The fluxing and refractive properties valued for lead glass also make it attractive as a pottery or ceramic glaze. Lead glazes first appear in first century BC to first century AD Roman wares, and occur nearly simultaneously in China. They were very high in lead, 45–60% PbO, with a very low alkali content, less than 2%. From the Roman period, they remained popular through the Byzantine and Islamic periods in the Near East, on pottery vessels and tiles throughout medieval Europe, and up to the present day. In China, similar glazes were used from the twelfth century for colored enamels on stoneware, and on porcelain from the fourteenth century. These could be applied in three different ways. Lead could be added directly to a ceramic body in the form of a lead compound in suspension, either from galena (PbS), red lead (Pb₃O₄), white lead (2PbCO₃·Pb(OH)₂), or lead oxide (PbO). The second method involves mixing the lead compound with silica, which is then placed in suspension and applied directly. The third method involves fritting the lead compound with silica, powdering the mixture, and suspending and applying it. The method used on a particular vessel may be deduced by analysing the interaction layer between the glaze and the ceramic body microscopically.

Tin-opacified glazes appear in Iraq in the eighth century AD. Originally containing 1–2% PbO, by the eleventh century high-lead glaze had developed, typically containing 20–40% PbO and 5–12% alkali. These were used throughout Europe and the Near East, especially in Iznik ware, and continue to be used today. Glazes with even-higher lead content occur in Spanish and Italian maiolica, with up to 55% PbO and as low as 3% alkali. Adding lead to the melt allows the formation of tin oxide more readily than in an alkali glaze, which precipitates into crystals in the glaze as it cools, creating its opacity.
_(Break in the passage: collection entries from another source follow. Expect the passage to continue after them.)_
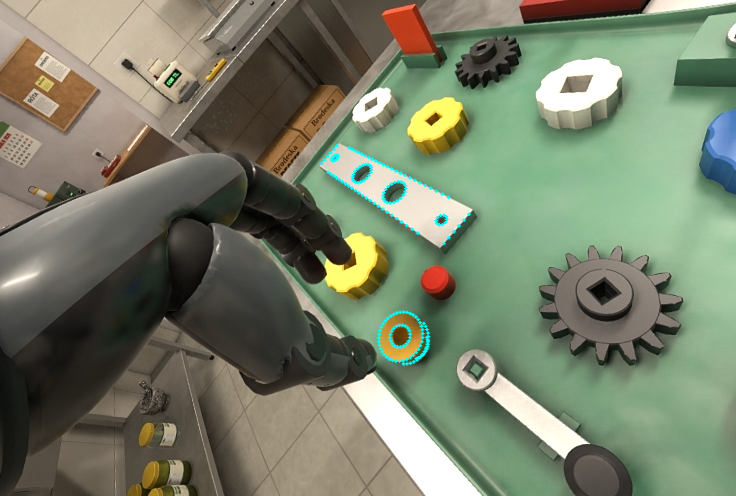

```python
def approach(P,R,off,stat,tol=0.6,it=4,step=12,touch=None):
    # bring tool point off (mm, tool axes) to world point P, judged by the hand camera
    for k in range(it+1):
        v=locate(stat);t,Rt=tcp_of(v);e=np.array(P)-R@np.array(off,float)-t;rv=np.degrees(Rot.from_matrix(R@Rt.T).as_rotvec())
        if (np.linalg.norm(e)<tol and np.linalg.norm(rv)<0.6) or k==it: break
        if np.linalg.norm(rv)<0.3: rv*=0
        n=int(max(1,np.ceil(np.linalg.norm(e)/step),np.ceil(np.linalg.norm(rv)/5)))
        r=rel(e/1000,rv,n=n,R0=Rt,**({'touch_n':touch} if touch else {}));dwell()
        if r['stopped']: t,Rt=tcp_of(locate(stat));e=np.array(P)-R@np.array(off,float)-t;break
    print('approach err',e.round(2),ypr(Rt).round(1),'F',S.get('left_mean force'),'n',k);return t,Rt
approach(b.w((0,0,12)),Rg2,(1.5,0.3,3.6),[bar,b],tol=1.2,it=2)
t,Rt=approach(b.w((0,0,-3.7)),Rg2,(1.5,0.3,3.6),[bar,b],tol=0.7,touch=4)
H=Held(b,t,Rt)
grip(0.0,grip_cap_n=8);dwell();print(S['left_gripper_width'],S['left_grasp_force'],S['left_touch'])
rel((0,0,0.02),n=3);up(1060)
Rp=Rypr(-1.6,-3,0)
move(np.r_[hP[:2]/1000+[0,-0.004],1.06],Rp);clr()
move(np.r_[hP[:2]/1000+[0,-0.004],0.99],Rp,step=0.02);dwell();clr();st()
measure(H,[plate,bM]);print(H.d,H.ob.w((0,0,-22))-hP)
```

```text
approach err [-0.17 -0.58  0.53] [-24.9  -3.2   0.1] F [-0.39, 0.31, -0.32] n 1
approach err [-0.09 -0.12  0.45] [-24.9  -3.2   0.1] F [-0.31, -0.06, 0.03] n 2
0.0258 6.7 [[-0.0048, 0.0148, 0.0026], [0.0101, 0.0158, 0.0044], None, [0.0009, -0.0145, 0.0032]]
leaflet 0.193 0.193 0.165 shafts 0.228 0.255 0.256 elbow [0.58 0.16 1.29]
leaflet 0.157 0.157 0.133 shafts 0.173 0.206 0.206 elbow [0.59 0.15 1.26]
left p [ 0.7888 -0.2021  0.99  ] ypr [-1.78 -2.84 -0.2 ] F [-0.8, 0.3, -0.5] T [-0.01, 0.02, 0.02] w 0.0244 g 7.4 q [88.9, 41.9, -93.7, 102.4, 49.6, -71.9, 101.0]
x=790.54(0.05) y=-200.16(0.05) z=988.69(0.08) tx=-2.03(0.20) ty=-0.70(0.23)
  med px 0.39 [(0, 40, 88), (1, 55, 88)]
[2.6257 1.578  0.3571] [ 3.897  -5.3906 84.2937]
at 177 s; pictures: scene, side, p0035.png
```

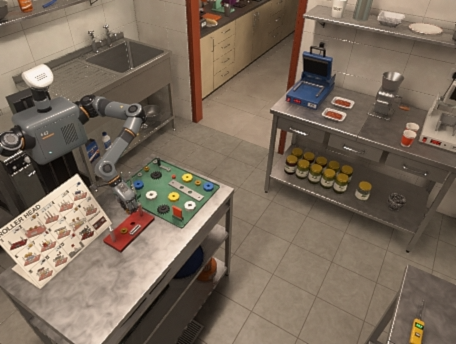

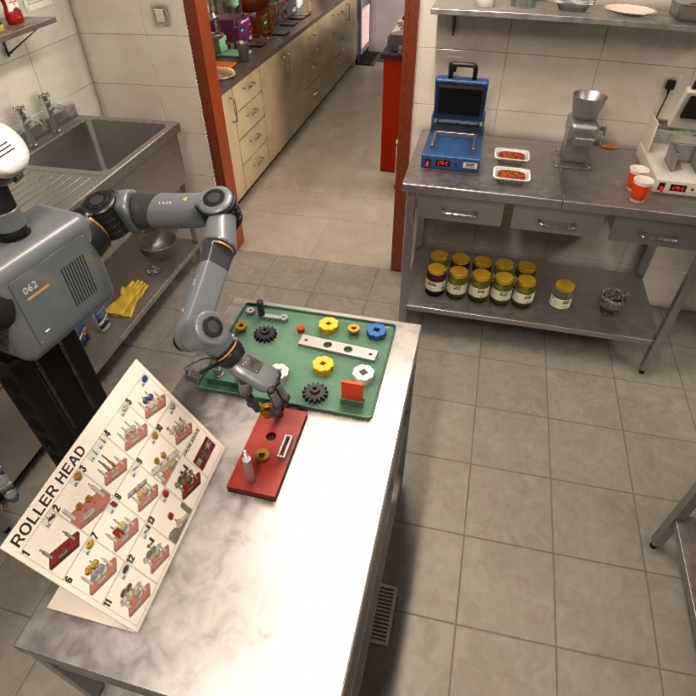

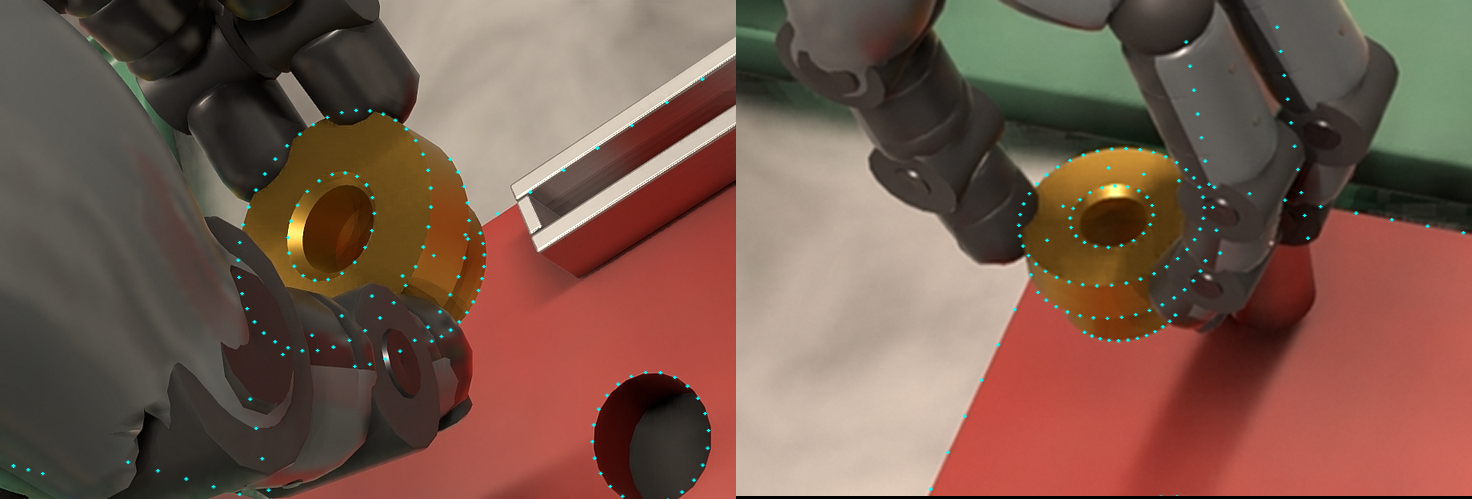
The use of lead glaze has several advantages over alkali glazes in addition to their greater optical refractivity. Lead compounds in suspension may be added directly to the ceramic body. Alkali glazes must first be mixed with silica and fritted prior to use, since they are soluble in water, requiring additional work input. A successful glaze must not ''crawl'', or peel away from the pottery surface upon cooling, leaving areas of unglazed ceramic. Lead reduces this risk by reducing the surface tension of the glaze. It must not craze, forming a network of cracks, nor peel. This is caused when the thermal contraction of the glaze and the ceramic body do not match properly. Ideally, the glaze contraction should be 5–15% less than the body contraction, as glazes are stronger under compression than under tension. A high-lead glaze has a linear expansion coefficient of between 5 and 7×10⁻⁶/°C, compared to 9 to 10×10⁻⁶/°C for alkali glazes. Those of earthenware ceramics vary between 3 and 5×10⁻⁶/°C for non-calcareous bodies and 5 to 7×10⁻⁶/°C for calcareous clays, or those containing 15–25% CaO. Therefore the thermal contraction of lead glaze matches that of the ceramic more closely than an alkali glaze, rendering it less prone to crazing. A glaze should also have a low enough viscosity to prevent the formation of pinholes as trapped gasses escape during firing, typically between 900–1100 °C, but not so high as to run off. The relatively-low viscosity of lead glaze mitigates this issue. It may also have been cheaper to produce than alkali glazes. Lead glass and glazes have a long and complex history, and continue to play new roles in industry and technology today.

Lead crystal

Lead oxide added to the molten glass gives lead crystal a much higher index of refraction than normal glass, and consequently much greater "sparkle" by increasing specular reflection and the range of angles of total internal reflection. Ordinary glass has a refractive index of n = 1.5; the addition of lead produces an index of refraction of up to 1.7. This heightened refractive index also raises the correlating index of dispersion, which measures the degree to which a medium separates light into its component spectra, as in a prism. This increase in refractive index from 1.5 to 1.7 significantly increases the amount of light reflected (by a factor of 1.68 for light reflecting in the normal direction; see Fresnel equations).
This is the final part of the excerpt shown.